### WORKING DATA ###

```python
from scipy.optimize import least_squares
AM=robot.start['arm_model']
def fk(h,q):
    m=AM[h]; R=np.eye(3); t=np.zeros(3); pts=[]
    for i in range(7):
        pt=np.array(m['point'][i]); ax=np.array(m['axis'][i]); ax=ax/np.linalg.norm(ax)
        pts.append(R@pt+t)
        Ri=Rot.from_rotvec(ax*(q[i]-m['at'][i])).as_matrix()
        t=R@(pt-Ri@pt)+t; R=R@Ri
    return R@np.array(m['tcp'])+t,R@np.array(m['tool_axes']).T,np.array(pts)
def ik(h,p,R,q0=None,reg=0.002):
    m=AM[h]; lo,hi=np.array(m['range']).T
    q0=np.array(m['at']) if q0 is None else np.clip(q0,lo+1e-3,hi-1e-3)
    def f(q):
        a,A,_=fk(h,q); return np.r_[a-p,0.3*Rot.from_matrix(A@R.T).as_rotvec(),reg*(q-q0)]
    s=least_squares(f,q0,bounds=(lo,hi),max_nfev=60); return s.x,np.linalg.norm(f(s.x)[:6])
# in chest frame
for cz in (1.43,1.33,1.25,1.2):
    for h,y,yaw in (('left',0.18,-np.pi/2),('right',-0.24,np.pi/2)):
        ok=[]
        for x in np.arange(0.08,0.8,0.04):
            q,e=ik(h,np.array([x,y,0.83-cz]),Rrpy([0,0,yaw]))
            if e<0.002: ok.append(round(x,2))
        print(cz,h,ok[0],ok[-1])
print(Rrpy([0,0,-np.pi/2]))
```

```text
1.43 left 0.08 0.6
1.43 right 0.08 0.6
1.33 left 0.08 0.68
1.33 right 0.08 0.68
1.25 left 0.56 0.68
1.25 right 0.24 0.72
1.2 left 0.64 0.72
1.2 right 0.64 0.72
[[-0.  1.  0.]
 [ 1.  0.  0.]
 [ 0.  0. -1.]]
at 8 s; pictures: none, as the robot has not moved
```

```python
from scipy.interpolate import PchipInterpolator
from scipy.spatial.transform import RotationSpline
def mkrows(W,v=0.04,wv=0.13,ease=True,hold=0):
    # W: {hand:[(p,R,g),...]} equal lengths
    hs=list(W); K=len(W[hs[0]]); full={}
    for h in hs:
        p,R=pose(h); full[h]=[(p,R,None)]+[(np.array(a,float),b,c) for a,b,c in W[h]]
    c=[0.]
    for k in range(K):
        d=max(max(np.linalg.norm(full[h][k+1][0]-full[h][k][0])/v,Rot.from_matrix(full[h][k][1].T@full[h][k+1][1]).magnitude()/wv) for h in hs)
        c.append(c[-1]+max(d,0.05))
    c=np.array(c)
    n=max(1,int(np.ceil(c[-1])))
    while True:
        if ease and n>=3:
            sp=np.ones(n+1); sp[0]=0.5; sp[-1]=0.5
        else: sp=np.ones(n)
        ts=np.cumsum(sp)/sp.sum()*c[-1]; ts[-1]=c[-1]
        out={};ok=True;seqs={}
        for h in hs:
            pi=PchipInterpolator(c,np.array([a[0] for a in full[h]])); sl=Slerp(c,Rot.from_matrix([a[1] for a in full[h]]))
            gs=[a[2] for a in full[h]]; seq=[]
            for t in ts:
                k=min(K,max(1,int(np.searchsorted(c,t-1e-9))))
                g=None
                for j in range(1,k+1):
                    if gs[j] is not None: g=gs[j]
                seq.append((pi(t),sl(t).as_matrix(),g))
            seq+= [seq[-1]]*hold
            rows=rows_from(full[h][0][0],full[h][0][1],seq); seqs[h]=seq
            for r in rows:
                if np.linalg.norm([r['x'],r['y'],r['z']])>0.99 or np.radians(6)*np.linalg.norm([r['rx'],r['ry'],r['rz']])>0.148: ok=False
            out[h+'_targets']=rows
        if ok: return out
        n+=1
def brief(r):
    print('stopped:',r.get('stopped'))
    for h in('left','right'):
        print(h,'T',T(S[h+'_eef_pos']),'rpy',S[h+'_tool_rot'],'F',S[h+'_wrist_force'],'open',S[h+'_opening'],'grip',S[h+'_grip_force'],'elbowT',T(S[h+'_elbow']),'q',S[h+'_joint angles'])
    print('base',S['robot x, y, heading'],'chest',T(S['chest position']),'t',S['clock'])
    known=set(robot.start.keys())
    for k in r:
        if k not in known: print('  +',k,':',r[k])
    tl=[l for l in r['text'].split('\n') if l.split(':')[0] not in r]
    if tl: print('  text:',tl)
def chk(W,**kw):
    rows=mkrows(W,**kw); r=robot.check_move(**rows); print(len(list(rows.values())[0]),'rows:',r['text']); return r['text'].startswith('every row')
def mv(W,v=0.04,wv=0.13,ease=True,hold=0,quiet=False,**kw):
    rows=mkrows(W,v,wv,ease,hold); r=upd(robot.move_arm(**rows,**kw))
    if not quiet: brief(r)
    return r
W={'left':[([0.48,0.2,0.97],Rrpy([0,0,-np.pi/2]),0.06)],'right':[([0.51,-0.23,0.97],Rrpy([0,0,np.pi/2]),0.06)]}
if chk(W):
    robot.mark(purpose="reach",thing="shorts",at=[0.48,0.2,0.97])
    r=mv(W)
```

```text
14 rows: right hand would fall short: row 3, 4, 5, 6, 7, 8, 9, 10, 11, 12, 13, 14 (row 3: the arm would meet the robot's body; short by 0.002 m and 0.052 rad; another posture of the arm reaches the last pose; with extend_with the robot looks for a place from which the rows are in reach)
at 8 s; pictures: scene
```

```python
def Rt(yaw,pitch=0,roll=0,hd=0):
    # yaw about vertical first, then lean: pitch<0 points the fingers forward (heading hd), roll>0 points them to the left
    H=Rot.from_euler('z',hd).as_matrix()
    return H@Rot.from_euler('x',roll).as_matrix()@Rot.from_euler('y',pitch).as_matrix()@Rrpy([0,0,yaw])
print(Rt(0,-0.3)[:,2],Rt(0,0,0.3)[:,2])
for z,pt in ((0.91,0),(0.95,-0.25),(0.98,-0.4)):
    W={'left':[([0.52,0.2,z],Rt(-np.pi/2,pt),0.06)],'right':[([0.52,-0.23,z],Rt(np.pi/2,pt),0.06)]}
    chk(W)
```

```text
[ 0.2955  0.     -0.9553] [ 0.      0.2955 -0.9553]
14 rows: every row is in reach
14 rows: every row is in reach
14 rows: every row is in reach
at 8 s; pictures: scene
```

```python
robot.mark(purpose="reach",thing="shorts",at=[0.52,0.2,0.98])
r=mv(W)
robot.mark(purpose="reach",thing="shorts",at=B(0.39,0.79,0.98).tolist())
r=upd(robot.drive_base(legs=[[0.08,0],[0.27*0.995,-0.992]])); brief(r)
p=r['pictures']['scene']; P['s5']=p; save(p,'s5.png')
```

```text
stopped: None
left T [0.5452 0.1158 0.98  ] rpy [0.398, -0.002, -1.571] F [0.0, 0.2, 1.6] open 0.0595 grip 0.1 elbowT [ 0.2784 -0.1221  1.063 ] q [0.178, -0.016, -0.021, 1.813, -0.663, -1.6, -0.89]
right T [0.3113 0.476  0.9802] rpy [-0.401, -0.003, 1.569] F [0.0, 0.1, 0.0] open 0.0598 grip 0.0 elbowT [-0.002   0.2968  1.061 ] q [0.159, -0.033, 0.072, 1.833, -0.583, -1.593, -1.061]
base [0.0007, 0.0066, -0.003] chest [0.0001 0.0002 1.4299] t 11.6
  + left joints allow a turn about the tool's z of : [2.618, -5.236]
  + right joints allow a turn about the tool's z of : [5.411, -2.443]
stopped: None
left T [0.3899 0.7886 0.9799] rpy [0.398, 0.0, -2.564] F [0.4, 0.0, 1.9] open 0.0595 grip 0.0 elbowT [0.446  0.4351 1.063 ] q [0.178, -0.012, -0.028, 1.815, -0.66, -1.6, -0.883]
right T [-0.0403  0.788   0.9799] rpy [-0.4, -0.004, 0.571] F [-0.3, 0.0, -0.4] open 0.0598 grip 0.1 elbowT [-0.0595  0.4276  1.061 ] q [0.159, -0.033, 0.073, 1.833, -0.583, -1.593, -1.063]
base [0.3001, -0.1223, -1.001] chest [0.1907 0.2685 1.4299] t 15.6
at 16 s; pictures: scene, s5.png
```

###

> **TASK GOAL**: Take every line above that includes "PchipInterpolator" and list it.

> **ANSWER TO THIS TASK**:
from scipy.interpolate import PchipInterpolator
            pi=PchipInterpolator(c,np.array([a[0] for a in full[h]])); sl=Slerp(c,Rot.from_matrix([a[1] for a in full[h]]))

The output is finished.